Blog

Hanford Employee Returns to Finish Glovebox Cleanup as Team Lead

RICHLAND, Wash. – For Gary Hix, a recent accomplishment at the Plutonium Finishing Plant (PFP) ended a long career chapter at the Hanford Site fa...

Office of Management

March 16, 2016
minute read time
IMG_8483_700 pixels.jpg

Hix, right, discusses a work assignment with a team member.

IMG_8478_700 pixels.jpg

The crew that cut up and removed the two most hazardous gloveboxes in PFP.

DSCF1103_700 pixels.jpg

Due to the airborne radiological contamination encountered while cutting apart the glovebox, workers wore protective suits and breathed supplied air for the task. Workers cut the glovebox into pieces and removed the pieces, working from the top of the glovebox down to the floor.

RICHLAND, Wash. – For Gary Hix, a recent accomplishment at the Plutonium Finishing Plant (PFP) ended a long career chapter at the Hanford Site facility.

   Hix is the field work supervisor for the team that recently finished cutting up and removing the most hazardous glovebox in the PFP, glovebox HA-9A, performing some of the most hazardous work across the DOE complex.

   That glovebox, and a similar one the crew removed, were each about two stories tall and highly contaminated with radiological and chemical hazards. They are among the many components the PFP workforce is removing to prepare the plant for demolition.

   Hix’s crew started work on HA-9A in October 2015, but his experience with the glovebox dates to 2004, when he was a nuclear chemical operator. The mission at PFP was to remove process equipment, in this case, mechanics inside the gloveboxes once used to process plutonium. Hix said he chose the A-Line, one of two former production lines at PFP.

   “No one wanted to go in there. It was a challenge,” he said.

   And it was a challenge. Shut down since the mid-1970s, clear ports that allowed workers to see through from the outside were blackened, due to exposure to radiation and chemicals. Workers relied on each other to tell how and where to move their hands because they couldn’t see through the darkened ports.

   “Imagine changing your oil in your car or changing your car tire, blindfolded, relying on someone else to tell you where to move your hand or where to move the wrench,” Hix said. 
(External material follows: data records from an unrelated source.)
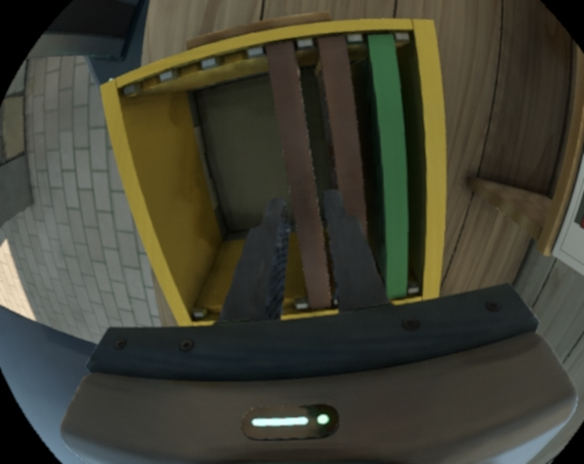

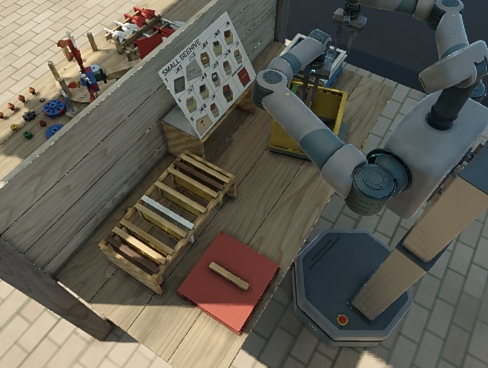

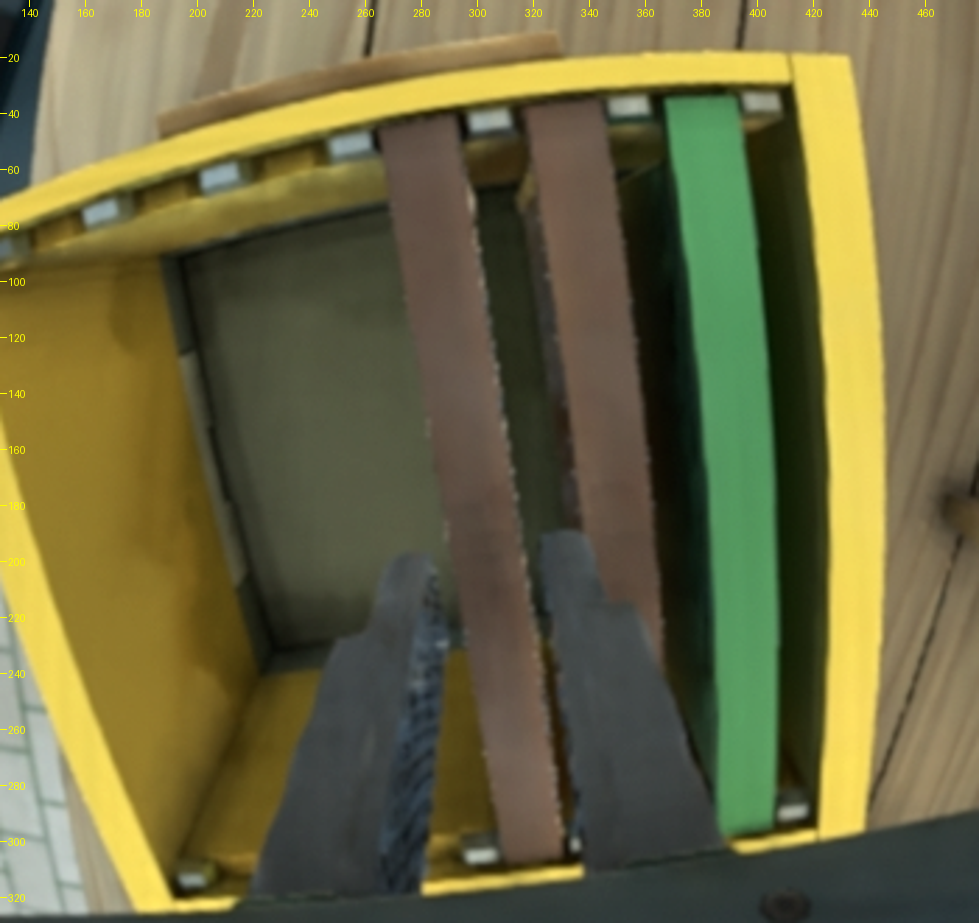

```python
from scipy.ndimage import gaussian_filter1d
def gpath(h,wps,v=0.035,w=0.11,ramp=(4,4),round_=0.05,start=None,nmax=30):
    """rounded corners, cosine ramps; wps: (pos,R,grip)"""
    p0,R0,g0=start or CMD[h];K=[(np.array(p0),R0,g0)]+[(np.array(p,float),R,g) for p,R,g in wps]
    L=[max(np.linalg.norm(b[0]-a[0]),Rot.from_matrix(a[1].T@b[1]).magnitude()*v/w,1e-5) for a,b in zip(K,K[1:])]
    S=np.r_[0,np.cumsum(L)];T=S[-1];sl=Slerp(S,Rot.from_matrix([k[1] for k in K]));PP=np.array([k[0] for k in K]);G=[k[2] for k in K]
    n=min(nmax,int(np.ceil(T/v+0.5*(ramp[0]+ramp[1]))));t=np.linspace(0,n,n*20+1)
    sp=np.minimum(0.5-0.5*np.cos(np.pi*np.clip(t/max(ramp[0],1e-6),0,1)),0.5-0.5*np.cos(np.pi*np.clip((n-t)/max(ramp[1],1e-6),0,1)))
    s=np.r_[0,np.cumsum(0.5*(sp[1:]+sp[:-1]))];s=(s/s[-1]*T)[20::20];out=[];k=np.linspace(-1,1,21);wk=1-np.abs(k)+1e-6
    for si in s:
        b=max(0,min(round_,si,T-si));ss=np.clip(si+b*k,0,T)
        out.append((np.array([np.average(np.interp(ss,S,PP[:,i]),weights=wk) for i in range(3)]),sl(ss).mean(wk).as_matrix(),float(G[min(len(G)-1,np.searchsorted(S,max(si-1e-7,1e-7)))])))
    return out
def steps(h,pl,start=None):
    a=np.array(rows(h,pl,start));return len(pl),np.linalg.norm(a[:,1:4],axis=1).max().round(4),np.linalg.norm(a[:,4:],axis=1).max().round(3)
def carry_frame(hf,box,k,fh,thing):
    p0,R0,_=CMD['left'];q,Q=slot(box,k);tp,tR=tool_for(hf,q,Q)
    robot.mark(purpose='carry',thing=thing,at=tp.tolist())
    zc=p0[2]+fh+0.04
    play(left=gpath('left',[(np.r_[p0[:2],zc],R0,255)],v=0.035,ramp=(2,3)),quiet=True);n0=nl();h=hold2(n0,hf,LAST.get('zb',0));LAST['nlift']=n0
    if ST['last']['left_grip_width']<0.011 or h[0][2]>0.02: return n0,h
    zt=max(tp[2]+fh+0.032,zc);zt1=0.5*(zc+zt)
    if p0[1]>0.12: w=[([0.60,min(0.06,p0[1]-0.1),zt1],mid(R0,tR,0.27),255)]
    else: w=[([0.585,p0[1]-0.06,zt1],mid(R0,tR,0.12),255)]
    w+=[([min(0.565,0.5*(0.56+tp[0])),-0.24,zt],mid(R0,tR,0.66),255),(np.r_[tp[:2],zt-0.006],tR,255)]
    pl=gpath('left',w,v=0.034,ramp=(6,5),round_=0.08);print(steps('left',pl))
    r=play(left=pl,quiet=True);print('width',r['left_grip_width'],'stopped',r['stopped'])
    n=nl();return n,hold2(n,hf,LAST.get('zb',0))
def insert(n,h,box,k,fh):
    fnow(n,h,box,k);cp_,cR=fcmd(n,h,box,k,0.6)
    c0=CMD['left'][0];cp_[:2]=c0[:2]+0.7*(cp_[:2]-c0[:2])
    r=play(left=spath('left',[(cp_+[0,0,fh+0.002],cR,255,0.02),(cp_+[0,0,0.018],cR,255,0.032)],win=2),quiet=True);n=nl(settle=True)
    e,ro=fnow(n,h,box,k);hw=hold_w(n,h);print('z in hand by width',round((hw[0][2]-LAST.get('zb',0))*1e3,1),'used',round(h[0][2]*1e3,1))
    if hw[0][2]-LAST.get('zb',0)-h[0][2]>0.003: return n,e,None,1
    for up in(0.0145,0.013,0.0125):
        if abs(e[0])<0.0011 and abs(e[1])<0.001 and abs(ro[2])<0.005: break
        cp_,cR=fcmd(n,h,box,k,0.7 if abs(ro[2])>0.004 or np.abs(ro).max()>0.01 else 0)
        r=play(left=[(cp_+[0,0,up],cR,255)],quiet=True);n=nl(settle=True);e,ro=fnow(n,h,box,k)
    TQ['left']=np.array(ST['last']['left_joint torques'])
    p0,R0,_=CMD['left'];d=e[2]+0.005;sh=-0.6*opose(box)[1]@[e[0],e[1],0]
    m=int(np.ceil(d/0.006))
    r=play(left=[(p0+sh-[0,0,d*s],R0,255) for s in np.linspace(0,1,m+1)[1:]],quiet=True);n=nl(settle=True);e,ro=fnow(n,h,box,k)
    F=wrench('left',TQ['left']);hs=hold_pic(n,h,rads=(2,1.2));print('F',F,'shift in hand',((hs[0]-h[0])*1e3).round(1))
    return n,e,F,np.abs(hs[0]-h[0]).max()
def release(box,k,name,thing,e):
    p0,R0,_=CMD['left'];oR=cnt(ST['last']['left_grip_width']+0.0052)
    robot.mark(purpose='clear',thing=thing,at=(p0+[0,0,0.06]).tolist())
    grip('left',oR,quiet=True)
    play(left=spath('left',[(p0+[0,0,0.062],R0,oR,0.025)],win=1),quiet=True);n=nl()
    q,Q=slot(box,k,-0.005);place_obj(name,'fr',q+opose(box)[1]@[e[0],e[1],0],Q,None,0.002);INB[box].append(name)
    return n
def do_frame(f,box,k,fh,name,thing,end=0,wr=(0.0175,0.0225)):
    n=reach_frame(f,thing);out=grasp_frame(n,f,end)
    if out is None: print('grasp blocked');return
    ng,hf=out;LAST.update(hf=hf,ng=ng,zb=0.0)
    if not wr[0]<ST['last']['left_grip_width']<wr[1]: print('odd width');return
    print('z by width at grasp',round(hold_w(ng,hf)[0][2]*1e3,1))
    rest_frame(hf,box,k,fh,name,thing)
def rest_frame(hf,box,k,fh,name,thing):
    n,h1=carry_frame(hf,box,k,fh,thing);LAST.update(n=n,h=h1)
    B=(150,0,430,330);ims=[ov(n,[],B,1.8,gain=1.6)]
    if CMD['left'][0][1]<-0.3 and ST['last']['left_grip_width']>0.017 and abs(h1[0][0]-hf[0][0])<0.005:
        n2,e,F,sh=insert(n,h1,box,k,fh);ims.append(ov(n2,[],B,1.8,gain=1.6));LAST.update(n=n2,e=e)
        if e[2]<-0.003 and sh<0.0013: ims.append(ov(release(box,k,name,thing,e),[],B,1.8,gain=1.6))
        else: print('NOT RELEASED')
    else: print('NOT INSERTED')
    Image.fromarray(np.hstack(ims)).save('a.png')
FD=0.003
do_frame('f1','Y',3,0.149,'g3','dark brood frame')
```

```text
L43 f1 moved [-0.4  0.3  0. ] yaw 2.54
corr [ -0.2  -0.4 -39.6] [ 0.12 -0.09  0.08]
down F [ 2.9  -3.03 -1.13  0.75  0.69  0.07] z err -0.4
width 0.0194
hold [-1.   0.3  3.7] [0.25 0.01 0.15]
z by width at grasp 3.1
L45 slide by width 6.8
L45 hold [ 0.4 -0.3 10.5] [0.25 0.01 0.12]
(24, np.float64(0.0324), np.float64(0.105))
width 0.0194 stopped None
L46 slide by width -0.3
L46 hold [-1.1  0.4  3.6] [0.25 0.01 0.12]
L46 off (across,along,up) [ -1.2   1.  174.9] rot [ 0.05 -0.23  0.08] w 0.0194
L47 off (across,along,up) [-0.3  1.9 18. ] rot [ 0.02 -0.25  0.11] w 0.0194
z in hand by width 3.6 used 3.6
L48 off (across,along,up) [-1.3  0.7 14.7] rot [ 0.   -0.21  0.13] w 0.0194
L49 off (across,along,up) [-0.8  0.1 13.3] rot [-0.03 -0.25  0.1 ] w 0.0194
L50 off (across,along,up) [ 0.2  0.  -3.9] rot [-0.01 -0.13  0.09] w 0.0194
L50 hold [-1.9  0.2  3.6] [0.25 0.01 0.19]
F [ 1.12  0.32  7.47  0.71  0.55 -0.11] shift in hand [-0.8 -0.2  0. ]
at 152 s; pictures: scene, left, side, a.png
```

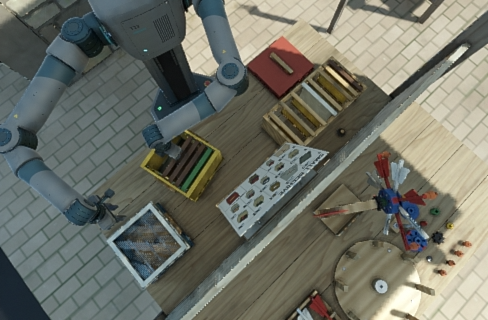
   The team he was on removed components from two of three levels of HA-9A in 2004. Subsequent teams removed the remaining components, leaving the glovebox in the condition Hix and his team would find it in 2015. 

   During that time, Hix had the opportunity to become upgraded from a bargaining unit employee to a field work supervisor. In late 2015, he nearly left PFP for another opportunity, but chose to stay in a leadership role.
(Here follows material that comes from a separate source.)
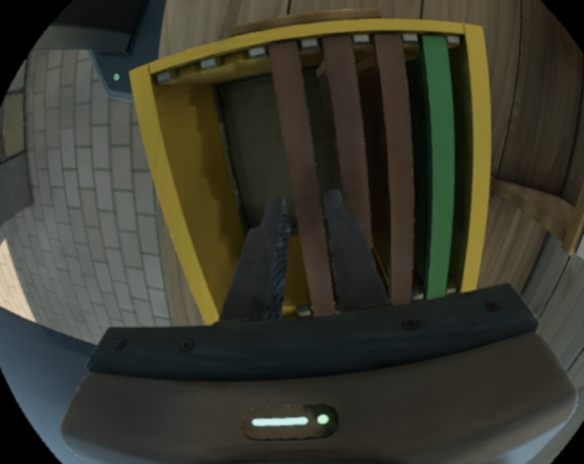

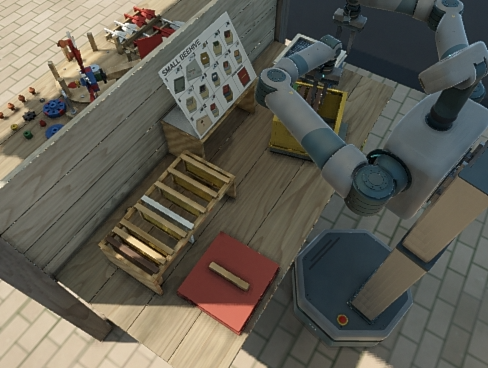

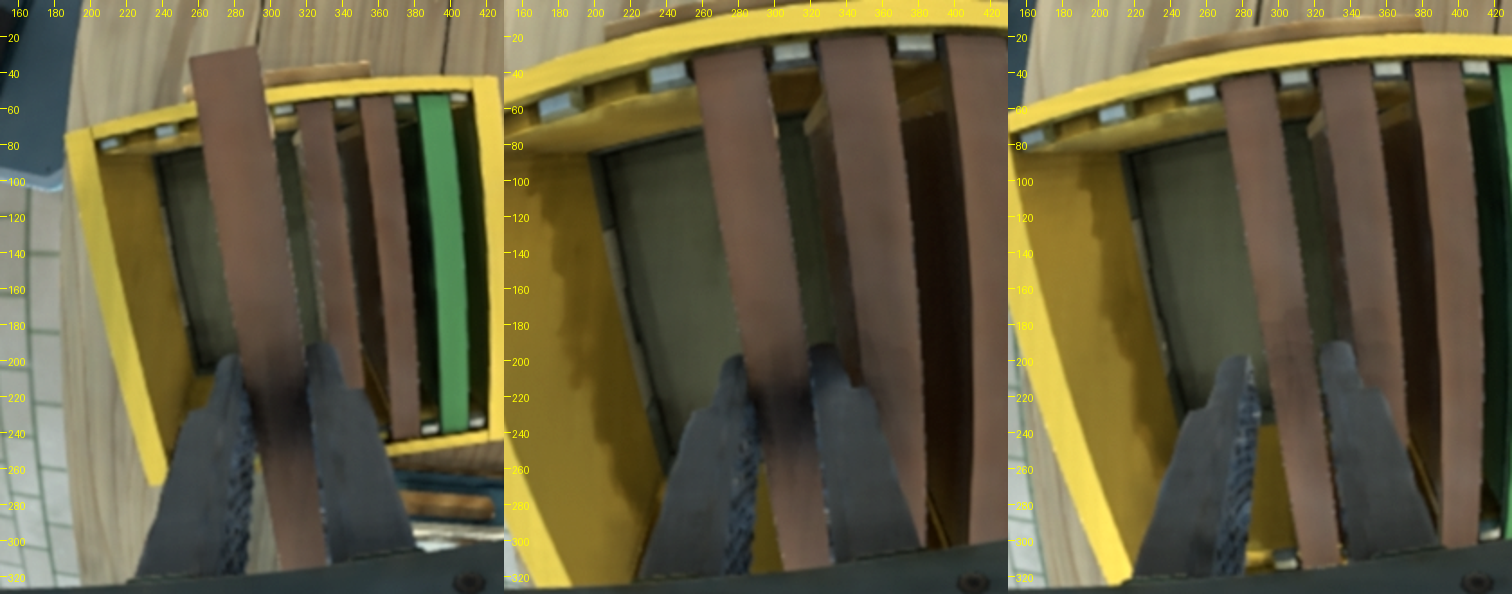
   “It’s almost home to me. It’s become part of my life. Having been here since 2000, I want to see the end of it,” he said.

   Hix credits his current team for its recent work in cutting apart and removing the same glovebox he worked on more than 10 years ago.
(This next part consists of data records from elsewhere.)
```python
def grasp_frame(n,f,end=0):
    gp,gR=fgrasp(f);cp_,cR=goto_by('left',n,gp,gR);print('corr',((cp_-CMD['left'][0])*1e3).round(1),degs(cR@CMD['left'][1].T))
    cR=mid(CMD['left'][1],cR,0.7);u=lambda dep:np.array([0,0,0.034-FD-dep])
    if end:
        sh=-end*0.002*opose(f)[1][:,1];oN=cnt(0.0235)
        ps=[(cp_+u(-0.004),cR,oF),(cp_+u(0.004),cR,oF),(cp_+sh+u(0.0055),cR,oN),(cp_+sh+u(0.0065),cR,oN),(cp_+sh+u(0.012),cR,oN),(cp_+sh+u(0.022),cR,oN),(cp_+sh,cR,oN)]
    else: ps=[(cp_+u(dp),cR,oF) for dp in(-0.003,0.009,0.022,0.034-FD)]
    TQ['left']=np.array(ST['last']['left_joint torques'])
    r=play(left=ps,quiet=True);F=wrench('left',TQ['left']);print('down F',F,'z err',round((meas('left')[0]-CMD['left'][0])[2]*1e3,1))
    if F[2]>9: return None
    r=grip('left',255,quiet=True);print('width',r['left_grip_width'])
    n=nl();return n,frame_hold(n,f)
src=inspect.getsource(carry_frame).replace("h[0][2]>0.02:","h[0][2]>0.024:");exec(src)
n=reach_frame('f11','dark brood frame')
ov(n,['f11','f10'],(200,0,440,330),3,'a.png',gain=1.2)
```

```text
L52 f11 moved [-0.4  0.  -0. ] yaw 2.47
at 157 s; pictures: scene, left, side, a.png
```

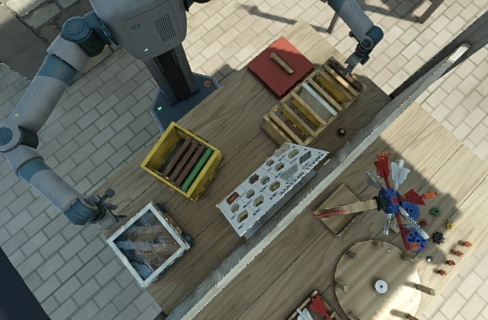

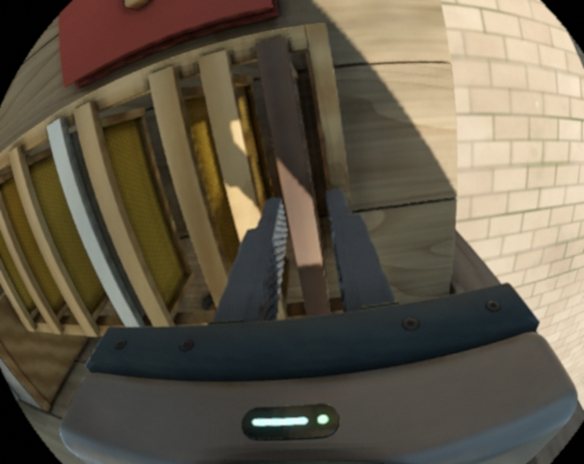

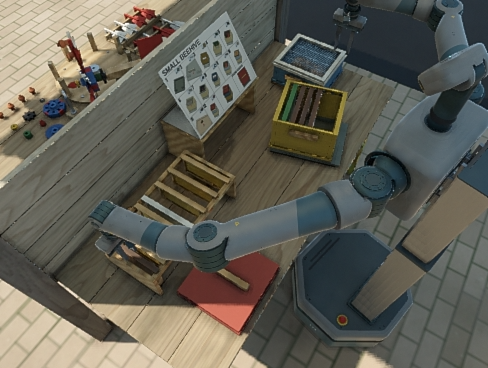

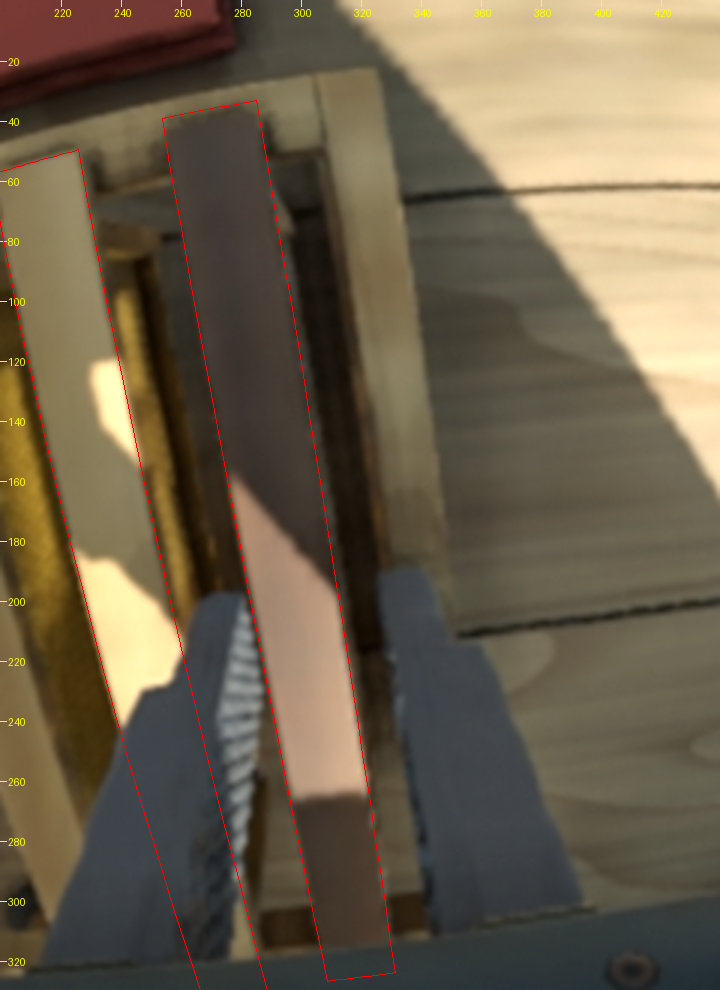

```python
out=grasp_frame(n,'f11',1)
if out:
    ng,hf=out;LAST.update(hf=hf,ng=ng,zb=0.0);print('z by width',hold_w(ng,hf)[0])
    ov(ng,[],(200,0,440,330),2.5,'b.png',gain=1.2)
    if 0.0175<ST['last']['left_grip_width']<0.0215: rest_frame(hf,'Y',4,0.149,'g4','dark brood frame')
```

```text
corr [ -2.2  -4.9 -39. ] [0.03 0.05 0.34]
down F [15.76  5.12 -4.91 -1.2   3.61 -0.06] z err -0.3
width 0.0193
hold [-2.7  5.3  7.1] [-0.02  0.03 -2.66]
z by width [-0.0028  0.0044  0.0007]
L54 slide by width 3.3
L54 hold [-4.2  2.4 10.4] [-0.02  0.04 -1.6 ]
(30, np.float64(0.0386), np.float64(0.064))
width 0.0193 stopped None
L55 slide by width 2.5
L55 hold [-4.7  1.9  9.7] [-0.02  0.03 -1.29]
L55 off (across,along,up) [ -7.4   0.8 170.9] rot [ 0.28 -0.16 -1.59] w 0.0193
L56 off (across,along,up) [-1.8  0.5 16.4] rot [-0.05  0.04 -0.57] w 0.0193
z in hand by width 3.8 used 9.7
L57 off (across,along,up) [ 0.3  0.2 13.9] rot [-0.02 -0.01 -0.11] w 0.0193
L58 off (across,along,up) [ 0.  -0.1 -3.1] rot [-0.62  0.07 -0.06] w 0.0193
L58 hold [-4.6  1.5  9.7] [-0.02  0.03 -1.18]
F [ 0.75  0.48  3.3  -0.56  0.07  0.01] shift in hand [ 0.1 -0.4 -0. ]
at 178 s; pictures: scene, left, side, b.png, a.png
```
   “This group, more than any other group that I’ve worked with, has been more involved in finding ways to be successful. Between the operators and the radiological control technicians on our team, we all want to help, and we all want to find the answers,” he said.

   Hix and his team will remove ventilation components, then start a new chapter at PFP as they move onto another hazardous area of the facility to prepare chemical tanks and pipes for removal before or during demolition. Other crews at PFP are removing contaminated ventilation ductwork, removing process lines, performing decontamination, and conducting asbestos abatement, all steps necessary to prepare the facility for safe and compliant demolition.